Ein langjähriges Team: Manuela Schmied-Wolfsbauer mit Richard Utikal (Fotos: Robert Piterek)Ein langjähriges Team: Manuela Schmied-Wolfsbauer mit Richard Utikal (Fotos: Robert Piterek)

Erste Version läuft noch immer

Stolz ist Richard Utikal auch darauf, dass keine Updates für seine Systeme erforderlich sind. „Es gibt Kunden, bei denen Galvcon schon seit 30 Jahren läuft“, betont er und zeigt die erste Benutzeroberfläche, die er in den frühen 1990ern für erste Kunden entwickelt hat, auf dem Konferenzbildschirm. Auch wenn Rechner und Betriebssysteme veraltern, kann die Ursprungssoftware portiert werden. Daten lassen sich in Excel oder andere Programme übertragen. „Gerade für die Heizung nutzen das viele“, hat Utikal beoachtet. Mit verbesserter Effizienz der Anlagen durch seine Automatisierungstechnologie geht selbstredend auch Energieeffizienz einher. Ein wichtiges Thema in Zeiten von Höchstpreisen für die Kilowattstunde Strom. Weitere Effizienzmaßnahmen schlagen die Experten in den Beratungen über die richtige Automatisierunglösung mit Kunden darüber hinaus ebenfalls vor, etwa sogenannte Solid State Relais für die Heizung. „Die kann man von der Regelung her besser ansteuern“, so Utikal. Allerdings ist in Galvaniken naturgemäß auch irgendwann das Potenzial für Energieeffizienz erschöpft. Schließlich ist Energie zur Erzeugung von Wärme für die Bäder unerlässlich. Und die Datensicherheit? Ist durch eine komplette Abschottung des Systems sichergestellt, wie Utikal versichert. Der Zugriff, auch bei der Fernunterstützung der Kunden, wird nicht über Remote-Zugänge, wie etwa den unsicheren Team Viewer, sondern Virtual Private Networks (VPN) gesichert. Hinzu kommen Firewalls und Routereinstellungen.

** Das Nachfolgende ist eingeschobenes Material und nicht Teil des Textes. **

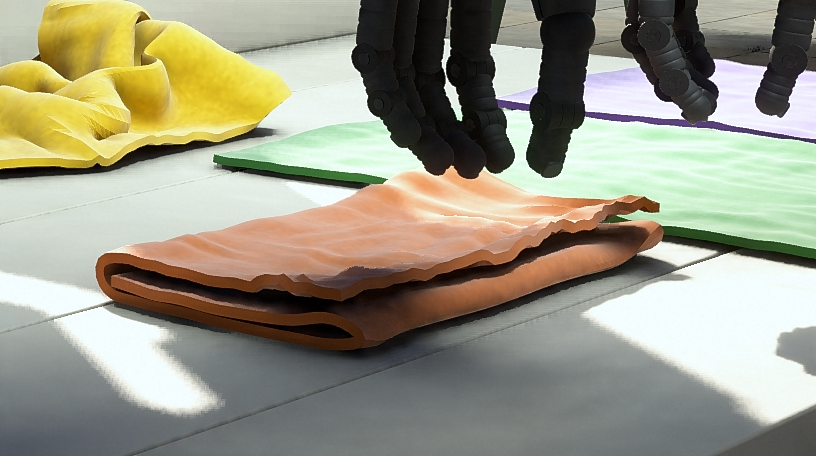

Rückblick auf Hunderte Installationen

250 Anlageninstallationen in der Galvano- und Abwassertechnik sowie Reinigungs- und Abluftanlagen sind die Bilanz nach 35 Jahren Utikal Automation. Heute erwirtschaftet das Unternehmen 1,6 Millionen Euro jährlich. Und der Ausblick ist durchaus positiv. Aktuell bereiten sich Richard Utikal und sein Team auf die bevorstehende Surface Technology in Stuttgart im Juni vor. Bis zu Richard Utikals 65. Geburtstag im Jahr 2029 soll die Nachfolge geklärt und die Umsätze auf 2,5 Millionen Euro gestiegen sein. Ob einer seiner beiden Söhne das Unternehmen eines Tages übernimmt, ist momentan unklar. Manuela Schmied-Wolfsbauer macht das keine Sorgen. „Herr Utikal ist wie ein Duracell-Männchen“, scherzt sie.